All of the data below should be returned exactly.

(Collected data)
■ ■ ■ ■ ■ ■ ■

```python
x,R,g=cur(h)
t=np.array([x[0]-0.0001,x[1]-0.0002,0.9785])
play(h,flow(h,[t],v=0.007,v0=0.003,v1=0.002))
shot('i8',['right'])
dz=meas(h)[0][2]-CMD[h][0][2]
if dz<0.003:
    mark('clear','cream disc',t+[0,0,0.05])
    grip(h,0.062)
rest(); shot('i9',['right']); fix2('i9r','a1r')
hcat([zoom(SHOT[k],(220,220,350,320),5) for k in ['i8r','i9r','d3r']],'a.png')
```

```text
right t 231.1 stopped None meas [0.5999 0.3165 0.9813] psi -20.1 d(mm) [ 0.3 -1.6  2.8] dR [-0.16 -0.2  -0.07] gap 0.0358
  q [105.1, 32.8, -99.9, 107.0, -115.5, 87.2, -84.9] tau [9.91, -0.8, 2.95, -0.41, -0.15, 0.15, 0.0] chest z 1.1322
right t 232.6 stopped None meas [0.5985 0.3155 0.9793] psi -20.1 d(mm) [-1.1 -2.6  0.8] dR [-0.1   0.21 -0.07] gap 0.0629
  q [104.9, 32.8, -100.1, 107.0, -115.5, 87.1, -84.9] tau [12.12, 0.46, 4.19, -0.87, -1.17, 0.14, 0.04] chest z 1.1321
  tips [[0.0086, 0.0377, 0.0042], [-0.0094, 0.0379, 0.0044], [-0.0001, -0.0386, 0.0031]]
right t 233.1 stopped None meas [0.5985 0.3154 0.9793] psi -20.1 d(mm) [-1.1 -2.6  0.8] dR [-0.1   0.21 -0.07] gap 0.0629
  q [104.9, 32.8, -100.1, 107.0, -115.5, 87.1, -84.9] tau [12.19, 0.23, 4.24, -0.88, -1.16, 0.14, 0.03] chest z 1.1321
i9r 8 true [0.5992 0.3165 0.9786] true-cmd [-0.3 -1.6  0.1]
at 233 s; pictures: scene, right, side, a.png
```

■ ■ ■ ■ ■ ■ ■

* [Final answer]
```python
x,R,g=cur(h)
t=np.array([x[0]-0.0001,x[1]-0.0002,0.9785])
play(h,flow(h,[t],v=0.007,v0=0.003,v1=0.002))
shot('i8',['right'])
dz=meas(h)[0][2]-CMD[h][0][2]
if dz<0.003:
    mark('clear','cream disc',t+[0,0,0.05])
    grip(h,0.062)
rest(); shot('i9',['right']); fix2('i9r','a1r')
hcat([zoom(SHOT[k],(220,220,350,320),5) for k in ['i8r','i9r','d3r']],'a.png')
```

```text
right t 231.1 stopped None meas [0.5999 0.3165 0.9813] psi -20.1 d(mm) [ 0.3 -1.6  2.8] dR [-0.16 -0.2  -0.07] gap 0.0358
  q [105.1, 32.8, -99.9, 107.0, -115.5, 87.2, -84.9] tau [9.91, -0.8, 2.95, -0.41, -0.15, 0.15, 0.0] chest z 1.1322
right t 232.6 stopped None meas [0.5985 0.3155 0.9793] psi -20.1 d(mm) [-1.1 -2.6  0.8] dR [-0.1   0.21 -0.07] gap 0.0629
  q [104.9, 32.8, -100.1, 107.0, -115.5, 87.1, -84.9] tau [12.12, 0.46, 4.19, -0.87, -1.17, 0.14, 0.04] chest z 1.1321
  tips [[0.0086, 0.0377, 0.0042], [-0.0094, 0.0379, 0.0044], [-0.0001, -0.0386, 0.0031]]
right t 233.1 stopped None meas [0.5985 0.3154 0.9793] psi -20.1 d(mm) [-1.1 -2.6  0.8] dR [-0.1   0.21 -0.07] gap 0.0629
  q [104.9, 32.8, -100.1, 107.0, -115.5, 87.1, -84.9] tau [12.19, 0.23, 4.24, -0.88, -1.16, 0.14, 0.03] chest z 1.1321
i9r 8 true [0.5992 0.3165 0.9786] true-cmd [-0.3 -1.6  0.1]
at 233 s; pictures: scene, right, side, a.png
```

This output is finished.